Excerpted from this interview on Democracy Now! with Rami Khouri: 
RAMI KHOURI: What’s happening in Syria right now is the most complex, violent proxy war probably in the modern history of the world. You’ve got every possible fighting force and political identity group working against each other inside Syria, including very local groups, national groups in Syria, the government, opposition groups, Islamist fighters, groups like al-Qaeda, regional powers—Iran, Saudi Arabia, Turkey and others; Israel gets involved—and international powers—the U.S. and the Russian. And they’re all in there fighting, directly, with their armies, with their jet planes. It’s quite extraordinary, the free-for-all going on. And then you’ve got Kurdish groups, and you’ve got Turkish groups. Now, there’s about 10 different battles going on simultaneously. And this is why it’s so difficult to resolve this.

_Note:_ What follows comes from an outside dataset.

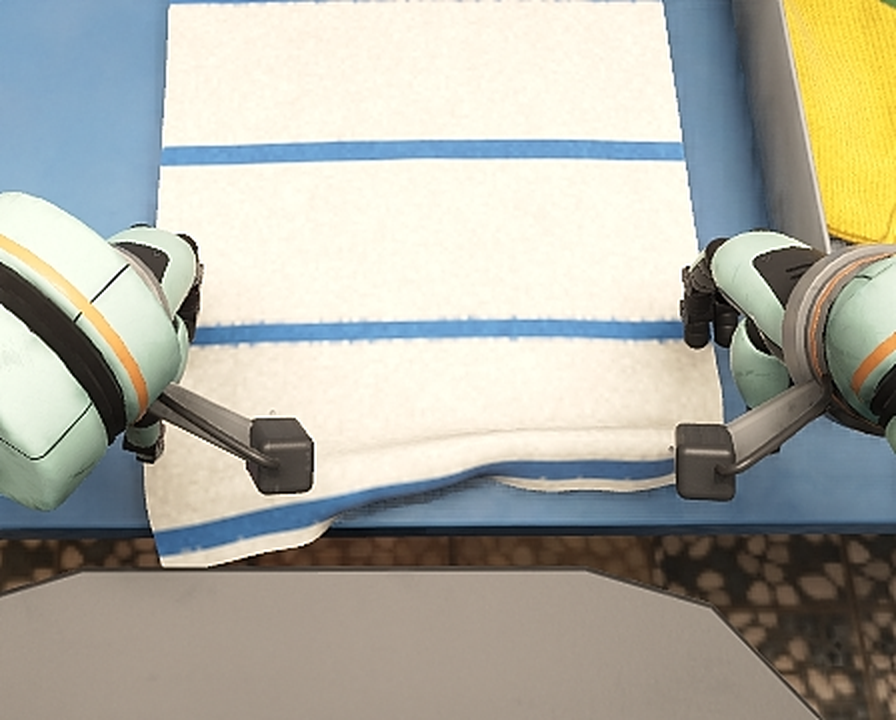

This is the culmination of the last century of chaos in terms of national self-determination and state-building in the Arab world, from world—the fall of the Ottoman Empire around World War I until now. We’ve had a hundred years of state-building, nationhood and citizenship that have largely not worked very well in most Arab countries. The exception are those few that have a lot of money, like in the Gulf, and therefore could provide for all their citizens’ needs. But even there, we don’t have any kind of genuine participatory self-determination and political accountability. So, we have states that don’t work very well. And Syria and Iraq and Libya and Yemen today—four countries—and Somalia, before them—five Arab countries—are the epitome of states that don’t work very well. Regional powers get involved. Foreign powers get involved. There’s a free-for-all. And we have war. We have cholera. We have refugees. We have terrorism. Every possible bad thing is happening. And Syria is the absolute high watermark of this kind of problem, and it’s not going to be easy to solve.